Invano bastone tocca bastone, mano cerca mano, invano ci si appoggia al compagno perché tutti insieme, ciecamente, ci si è affidati a chi non può guidare perché, per primo, è cieco.
Non è la parodia di un mal governo. È la storia di ciascuno di noi quando non ci si affida a Colui che può salvare la nostra Vita, perché davvero Padre della vita stessa, perché origine e fonte del nostro destino. Egli solo vede e chi si fa cieco per lui, allora può davvero vedere il mondo, contemplare la storia come dall'alto, conoscere il tutto nel frammento grazie a un discernimento sicuro.

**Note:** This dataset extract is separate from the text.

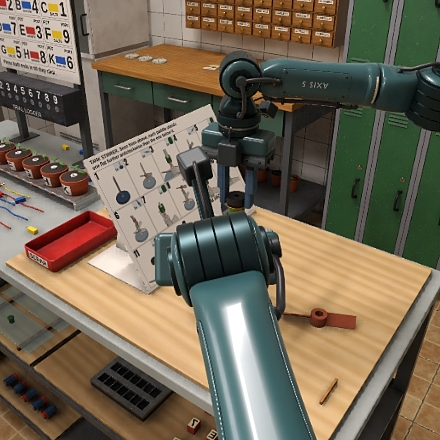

Tra i non vedenti c'è chi in questo Padre crede. Il penultimo, ben vestito, dall'aria signorile porta al collo una croce. Quello al centro che pare alzare gli al Cielo e porta alla cintola la corona del rosario, la porta accanto alla ciotola e al coltello, cioè accanto agli strumenti del pasto quotidiano. Eppure Dio non c'è dentro il loro andare. Essi passano soltanto dentro il mondo mentre la vera chiesa, quella fatta dai credenti, da quelli che vedono e che cadono non per incuria o dabbenaggine, ma perchè testimoni di Colui che è caduto per tutti, sta serena e immutabile, forte, come l'edificio sullo sfondo che pare guardare compassionevole e in attesa il corteo dei sei.
Sì, sono sei i ciechi, come i giorni della settimana lavorativa. Sei come i giorni occorsi a Dio per compiere l'opera della creazione dell'uomo e della donna. Il sesto giorno. Ancor di più parabola, allora, questa dei ciechi. Parabola della nostra umanità, che si lascia inghiottire dai suoi giorni senza contarli, rotolando nelle proprie illusioni, mentre la storia passa.
Non c'è speranza allora? Sì, c'è. Nemmeno Brueghel la dimentica: vedi l'uomo cieco in fondo? È l'unico che non si appoggia a nessuno, l'unico che sorride, l'unico che non ha gli occhi incavati o coperti o riversati fronte. Anche lui è cieco come gli altri, come lo siamo tutti, in fondo di fronte al mistero della vita. eppure lui è diverso. Lui in qualche modo vede, non si lascia condurre da chi è più cieco di lui, non si affida a un bastone che sta nelle mani di un altro. Impugna con la sinistra il suo vincastro e tasta bene il terreno, volge lo sguardo verso la luce per sentire dove sorge il sole e allora, dirige il passo.
Non sempre la verità brilla dove grida la maggioranza, spesso è solo la minoranza a vedere, ma per i suoi passi brevi e saldi tutta l'umanità può rialzarsi e sperare.